The times have changed and modern society is no more the small State-city but State-Nations, regional communities and even an international community such as the United Nations and all the other global systems. It’s absolutely impossible to exercise democracy the way it was practiced in the Athens of the ancient times.
Then the representative institutions were born where all of the citizens have the right and the duty to exercise democracy through their representatives elected by them and among them. Thus, representativeness is the main path of modern democracy. Without a legitimate and participatory representativeness elected freely and with responsibility, the democratic institutions don’t work and the authoritarianisms have free access to control and manipulate power.

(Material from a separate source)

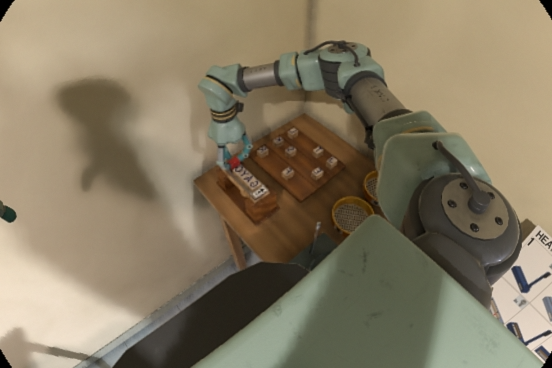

However, the new technologies and the independent fabric of civil society are other alternative and direct ways to democratic participation. Nowadays, the twitter, the sms, the blogs and other digital publications do what in Athens was done shouting. The citizen journalism is another way to exercise personal and group sovereignty. The new technologies of information create public opinion, build transparent societies, weave civic coexistence, exert political pressure; they are a defensive shield for the most vulnerable ones, they articulate effective and direct networks of solidarity, but these technologies are not enough. Participatory representative institutions are indispensable. Without institutions there is no country, we already said it in our Editorial Number 12 of November-December 2009.
We can also say that without representativeness there is no democracy. To trust in democratic representativeness is an unresolved subject matter which all Cubans should rescue and approve. The future of Cuba depends on civic education that would prepare us to acknowledge, believe and trust representativeness as a mechanism to exercise the sovereignty of every citizen through the institutions freely elected and controlled by civil society.

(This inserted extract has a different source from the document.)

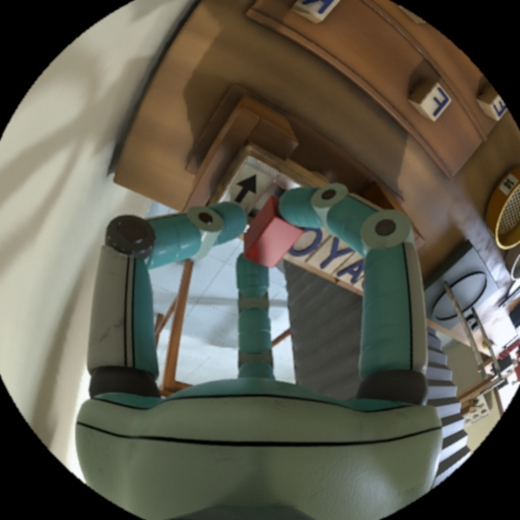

We already know the vice, sins, corruption and limitations of the democratic institutions throughout our history and by the way, it wasn’t like that all the time and in all cases. Cuba used to have efficient, legitimate and renewable democratic institutions. We don’t obviate the lack of political representativeness in the present structures of power either.
In spite of those flaws typical of civic illiteracy and a poor ethical education, the democratic exercise can be saved combining four elements: citizen sovereignty, representativeness, institutions and democracy. These are the indispensable pillars to respect, defend and promote all Human Rights for all persons and the best way to the search for common good in its highest degree. Winston Churchill used to summarize it with his keen humor in the mid 20th century: “Democracy is the worst of political systems … with the exception of the rest of them”.

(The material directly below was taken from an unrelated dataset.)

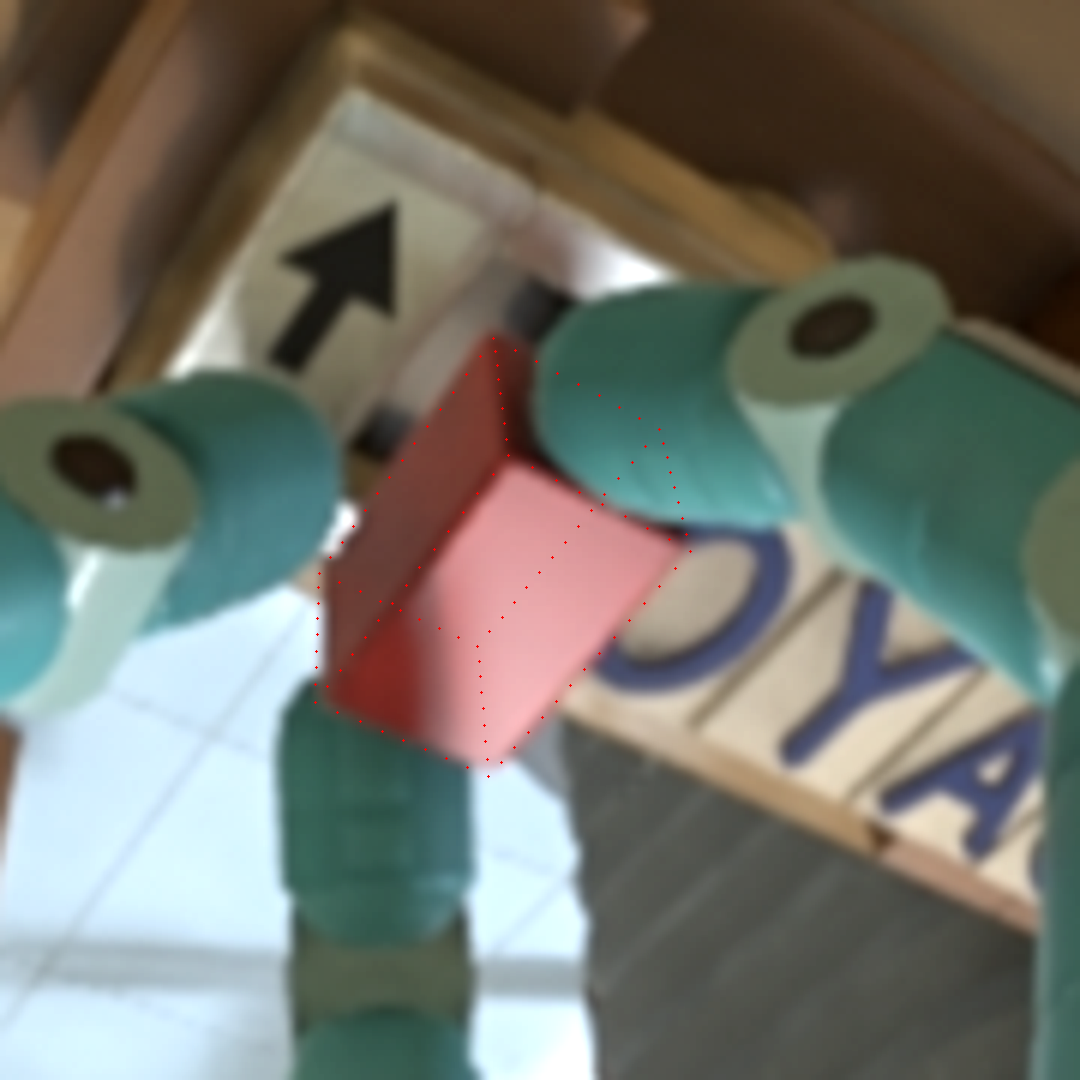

However, for the citizens to be able to believe and trust in the representativeness of other citizens before the democratic institutions either at the level of neighbourhood organizations, the groups of civil society or the State powers, it is necessary that the representatives have a minimum of virtues such as:
- 1.Ethical and personal virtues absolutely proved.
- 2.They should be honest and reliable persons that know how to work in a team.
- 3.They should be freely and democratically elected by the ones they represent.
- 4.They should exercise their freedom and responsibility to propose changes, criticize, denounce or object other proposals they believe are not according to the criteria of the voters, all of this respecting persons, law and morality.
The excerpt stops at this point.